The PHQ-9 (Patient Health Questionnaire-9) is a validated 9-item self-report screening instrument for depression. It was developed by Drs. Robert Spitzer, Janet Williams, and Kurt Kroenke. Each of the 9 items is scored 0-3 for a total of 0-27, with higher scores indicating greater symptom severity.

What do the PHQ-9 score ranges mean?

PHQ-9 scores map to five severity levels: 0-4 is Minimal or no depression, 5-9 is Mild depression, 10-14 is Moderate depression, 15-19 is Moderately Severe depression, and 20-27 is Severe depression. A score of 10 or above is generally used as the threshold for clinical significance.

Can this tool diagnose depression?

No. The PHQ-9 is a screening instrument, not a diagnostic tool. A high score indicates that further evaluation by a qualified mental health or medical professional is warranted. Only a licensed clinician can diagnose depression and recommend appropriate treatment.

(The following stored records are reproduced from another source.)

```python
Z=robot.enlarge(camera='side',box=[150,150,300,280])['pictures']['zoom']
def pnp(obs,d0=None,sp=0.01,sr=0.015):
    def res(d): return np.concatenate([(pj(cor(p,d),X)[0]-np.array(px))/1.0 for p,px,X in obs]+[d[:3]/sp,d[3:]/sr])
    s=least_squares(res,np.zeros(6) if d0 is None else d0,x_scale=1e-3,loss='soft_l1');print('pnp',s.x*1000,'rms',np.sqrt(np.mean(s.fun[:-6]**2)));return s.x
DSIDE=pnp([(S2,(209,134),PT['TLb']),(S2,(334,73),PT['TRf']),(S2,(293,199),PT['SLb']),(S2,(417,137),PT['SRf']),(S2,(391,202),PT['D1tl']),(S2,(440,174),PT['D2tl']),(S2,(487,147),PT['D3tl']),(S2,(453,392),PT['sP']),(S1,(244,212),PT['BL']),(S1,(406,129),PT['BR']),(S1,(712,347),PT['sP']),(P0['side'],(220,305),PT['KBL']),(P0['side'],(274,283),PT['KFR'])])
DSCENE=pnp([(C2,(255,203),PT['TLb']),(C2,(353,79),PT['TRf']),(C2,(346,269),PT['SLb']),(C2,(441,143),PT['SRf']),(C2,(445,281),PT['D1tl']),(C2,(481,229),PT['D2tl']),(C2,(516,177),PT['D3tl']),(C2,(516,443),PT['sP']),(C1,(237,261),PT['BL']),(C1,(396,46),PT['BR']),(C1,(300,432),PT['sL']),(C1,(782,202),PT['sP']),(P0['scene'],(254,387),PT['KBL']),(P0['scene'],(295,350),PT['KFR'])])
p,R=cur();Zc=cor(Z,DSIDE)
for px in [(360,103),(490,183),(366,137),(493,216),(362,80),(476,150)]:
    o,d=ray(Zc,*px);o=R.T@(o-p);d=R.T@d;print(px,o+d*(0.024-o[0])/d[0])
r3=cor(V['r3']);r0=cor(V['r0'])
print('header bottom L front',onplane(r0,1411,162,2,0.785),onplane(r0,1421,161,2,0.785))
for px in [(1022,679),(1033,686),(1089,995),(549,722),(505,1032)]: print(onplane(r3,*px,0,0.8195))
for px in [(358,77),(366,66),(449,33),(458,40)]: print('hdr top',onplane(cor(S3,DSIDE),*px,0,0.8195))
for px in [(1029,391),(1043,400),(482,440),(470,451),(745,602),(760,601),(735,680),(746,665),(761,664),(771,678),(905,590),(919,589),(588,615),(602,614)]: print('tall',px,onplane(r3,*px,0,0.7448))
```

What is Question 10 about functional impairment?

Question 10 asks how much the identified problems have impacted daily functioning (work, home, relationships). It is not scored in the PHQ-9 total but provides important clinical context. Significant functional impairment alongside a high PHQ-9 score strengthens the case for further clinical evaluation.

What should I do if I score high on the PHQ-9?

If you score 10 or above, or if you answered anything other than 'Not at all' to Question 9 about self-harm thoughts, please reach out to a healthcare provider. In the US, you can call or text 988 to reach the Suicide and Crisis Lifeline, or text HOME to 741741 to reach the Crisis Text Line.

How often is the PHQ-9 used clinically?

The PHQ-9 is one of the most widely used depression screening tools in primary care and mental health settings worldwide. It is recommended by the US Preventive Services Task Force (USPSTF) for depression screening in adults, and is used to track treatment response over time.